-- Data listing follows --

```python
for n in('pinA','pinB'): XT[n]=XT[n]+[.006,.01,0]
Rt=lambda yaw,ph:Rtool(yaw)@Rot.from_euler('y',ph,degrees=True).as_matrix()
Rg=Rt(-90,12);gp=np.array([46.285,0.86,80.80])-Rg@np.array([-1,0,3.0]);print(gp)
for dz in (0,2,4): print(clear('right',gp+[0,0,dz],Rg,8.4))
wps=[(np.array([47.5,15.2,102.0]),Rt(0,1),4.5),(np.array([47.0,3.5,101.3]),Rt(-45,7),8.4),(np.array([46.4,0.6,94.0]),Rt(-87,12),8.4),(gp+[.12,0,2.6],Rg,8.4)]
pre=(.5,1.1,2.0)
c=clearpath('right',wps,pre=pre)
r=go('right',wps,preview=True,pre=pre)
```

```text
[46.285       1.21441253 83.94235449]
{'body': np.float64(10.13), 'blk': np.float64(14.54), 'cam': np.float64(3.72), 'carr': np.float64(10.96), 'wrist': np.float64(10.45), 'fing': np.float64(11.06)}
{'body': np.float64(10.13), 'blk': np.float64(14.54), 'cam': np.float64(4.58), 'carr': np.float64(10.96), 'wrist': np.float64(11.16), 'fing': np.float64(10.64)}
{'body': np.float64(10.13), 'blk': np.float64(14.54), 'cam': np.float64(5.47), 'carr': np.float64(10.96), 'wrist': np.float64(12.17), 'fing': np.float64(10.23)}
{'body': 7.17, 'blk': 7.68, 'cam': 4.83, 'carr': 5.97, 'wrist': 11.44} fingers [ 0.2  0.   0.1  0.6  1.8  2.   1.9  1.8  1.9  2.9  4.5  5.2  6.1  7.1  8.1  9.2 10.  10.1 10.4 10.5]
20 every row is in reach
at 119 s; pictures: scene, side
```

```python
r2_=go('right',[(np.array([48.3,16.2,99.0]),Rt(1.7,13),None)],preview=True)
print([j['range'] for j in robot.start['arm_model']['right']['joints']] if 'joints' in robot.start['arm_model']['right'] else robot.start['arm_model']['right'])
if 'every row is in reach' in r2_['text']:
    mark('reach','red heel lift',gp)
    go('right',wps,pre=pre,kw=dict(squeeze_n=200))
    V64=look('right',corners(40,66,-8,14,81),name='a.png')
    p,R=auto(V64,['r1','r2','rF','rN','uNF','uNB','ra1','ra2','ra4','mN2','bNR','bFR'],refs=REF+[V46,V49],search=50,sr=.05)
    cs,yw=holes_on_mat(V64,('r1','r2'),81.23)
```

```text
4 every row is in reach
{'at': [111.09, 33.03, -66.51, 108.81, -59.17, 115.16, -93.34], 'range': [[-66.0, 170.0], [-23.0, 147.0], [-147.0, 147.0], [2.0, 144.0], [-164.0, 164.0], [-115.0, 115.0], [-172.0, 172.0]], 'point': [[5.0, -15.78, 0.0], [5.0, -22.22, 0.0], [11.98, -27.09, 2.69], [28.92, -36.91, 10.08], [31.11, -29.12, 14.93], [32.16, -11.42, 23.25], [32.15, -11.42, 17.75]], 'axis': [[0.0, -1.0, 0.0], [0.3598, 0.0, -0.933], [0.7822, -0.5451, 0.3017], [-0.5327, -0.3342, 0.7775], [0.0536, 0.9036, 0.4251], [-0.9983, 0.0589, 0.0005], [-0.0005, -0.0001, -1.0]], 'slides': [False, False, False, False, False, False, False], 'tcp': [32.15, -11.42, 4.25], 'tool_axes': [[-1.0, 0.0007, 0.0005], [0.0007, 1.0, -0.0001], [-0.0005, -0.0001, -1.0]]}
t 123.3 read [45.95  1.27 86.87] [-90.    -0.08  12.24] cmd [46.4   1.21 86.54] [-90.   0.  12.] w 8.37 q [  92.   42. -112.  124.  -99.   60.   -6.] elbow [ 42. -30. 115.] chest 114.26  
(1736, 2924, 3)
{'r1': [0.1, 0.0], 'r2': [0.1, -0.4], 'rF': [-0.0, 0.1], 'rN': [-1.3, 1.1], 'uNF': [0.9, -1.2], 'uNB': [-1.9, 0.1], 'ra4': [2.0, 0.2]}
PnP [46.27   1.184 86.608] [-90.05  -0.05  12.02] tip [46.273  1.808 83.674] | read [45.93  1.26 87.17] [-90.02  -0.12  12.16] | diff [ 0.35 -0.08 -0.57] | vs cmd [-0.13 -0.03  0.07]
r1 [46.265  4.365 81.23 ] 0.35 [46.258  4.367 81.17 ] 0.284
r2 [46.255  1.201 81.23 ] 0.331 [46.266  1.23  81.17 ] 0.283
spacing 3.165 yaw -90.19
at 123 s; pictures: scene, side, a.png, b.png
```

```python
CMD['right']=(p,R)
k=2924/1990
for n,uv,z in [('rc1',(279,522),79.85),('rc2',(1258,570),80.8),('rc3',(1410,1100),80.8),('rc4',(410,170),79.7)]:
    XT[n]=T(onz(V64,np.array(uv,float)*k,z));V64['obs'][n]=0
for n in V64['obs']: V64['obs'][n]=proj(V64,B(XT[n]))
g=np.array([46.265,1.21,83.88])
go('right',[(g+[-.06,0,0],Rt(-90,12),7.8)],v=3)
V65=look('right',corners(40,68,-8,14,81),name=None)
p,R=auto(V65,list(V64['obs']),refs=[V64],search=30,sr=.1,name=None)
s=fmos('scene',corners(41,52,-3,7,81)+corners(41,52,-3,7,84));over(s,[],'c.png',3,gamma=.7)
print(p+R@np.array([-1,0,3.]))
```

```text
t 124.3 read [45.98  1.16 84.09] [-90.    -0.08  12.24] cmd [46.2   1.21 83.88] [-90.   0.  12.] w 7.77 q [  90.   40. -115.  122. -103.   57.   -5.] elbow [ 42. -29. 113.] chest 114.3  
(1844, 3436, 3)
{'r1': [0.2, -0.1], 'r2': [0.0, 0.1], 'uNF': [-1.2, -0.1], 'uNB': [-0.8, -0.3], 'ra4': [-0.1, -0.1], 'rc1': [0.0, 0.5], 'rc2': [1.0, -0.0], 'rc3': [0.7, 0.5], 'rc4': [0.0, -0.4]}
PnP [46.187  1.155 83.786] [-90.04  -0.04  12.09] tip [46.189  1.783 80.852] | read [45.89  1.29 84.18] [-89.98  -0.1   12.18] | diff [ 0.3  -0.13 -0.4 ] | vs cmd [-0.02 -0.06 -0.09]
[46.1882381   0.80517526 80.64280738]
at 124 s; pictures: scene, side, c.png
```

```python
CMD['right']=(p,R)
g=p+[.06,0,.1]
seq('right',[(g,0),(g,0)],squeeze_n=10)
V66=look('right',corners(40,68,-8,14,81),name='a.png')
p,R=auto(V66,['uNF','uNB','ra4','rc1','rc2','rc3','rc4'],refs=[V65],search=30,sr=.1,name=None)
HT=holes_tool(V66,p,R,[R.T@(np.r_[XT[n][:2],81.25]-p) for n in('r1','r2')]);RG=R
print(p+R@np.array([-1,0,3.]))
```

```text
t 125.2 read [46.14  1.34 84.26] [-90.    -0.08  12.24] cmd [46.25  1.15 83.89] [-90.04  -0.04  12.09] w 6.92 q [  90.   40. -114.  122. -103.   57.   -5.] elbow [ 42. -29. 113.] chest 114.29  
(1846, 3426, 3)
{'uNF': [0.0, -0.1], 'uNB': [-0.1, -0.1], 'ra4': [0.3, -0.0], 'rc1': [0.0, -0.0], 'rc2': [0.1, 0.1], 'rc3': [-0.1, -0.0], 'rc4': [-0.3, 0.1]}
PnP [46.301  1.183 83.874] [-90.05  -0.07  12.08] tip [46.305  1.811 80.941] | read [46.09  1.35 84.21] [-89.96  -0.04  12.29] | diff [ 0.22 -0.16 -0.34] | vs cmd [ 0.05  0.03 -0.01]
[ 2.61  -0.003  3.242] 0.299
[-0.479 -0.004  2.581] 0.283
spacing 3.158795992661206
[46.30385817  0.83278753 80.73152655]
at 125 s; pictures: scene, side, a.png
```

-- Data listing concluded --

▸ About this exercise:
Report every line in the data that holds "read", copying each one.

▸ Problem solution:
t 123.3 read [45.95  1.27 86.87] [-90.    -0.08  12.24] cmd [46.4   1.21 86.54] [-90.   0.  12.] w 8.37 q [  92.   42. -112.  124.  -99.   60.   -6.] elbow [ 42. -30. 115.] chest 114.26  
PnP [46.27   1.184 86.608] [-90.05  -0.05  12.02] tip [46.273  1.808 83.674] | read [45.93  1.26 87.17] [-90.02  -0.12  12.16] | diff [ 0.35 -0.08 -0.57] | vs cmd [-0.13 -0.03  0.07]
t 124.3 read [45.98  1.16 84.09] [-90.    -0.08  12.24] cmd [46.2   1.21 83.88] [-90.   0.  12.] w 7.77 q [  90.   40. -115.  122. -103.   57.   -5.] elbow [ 42. -29. 113.] chest 114.3  
PnP [46.187  1.155 83.786] [-90.04  -0.04  12.09] tip [46.189  1.783 80.852] | read [45.89  1.29 84.18] [-89.98  -0.1   12.18] | diff [ 0.3  -0.13 -0.4 ] | vs cmd [-0.02 -0.06 -0.09]
t 125.2 read [46.14  1.34 84.26] [-90.    -0.08  12.24] cmd [46.25  1.15 83.89] [-90.04  -0.04  12.09] w 6.92 q [  90.   40. -114.  122. -103.   57.   -5.] elbow [ 42. -29. 113.] chest 114.29  
PnP [46.301  1.183 83.874] [-90.05  -0.07  12.08] tip [46.305  1.811 80.941] | read [46.09  1.35 84.21] [-89.96  -0.04  12.29] | diff [ 0.22 -0.16 -0.34] | vs cmd [ 0.05  0.03 -0.01]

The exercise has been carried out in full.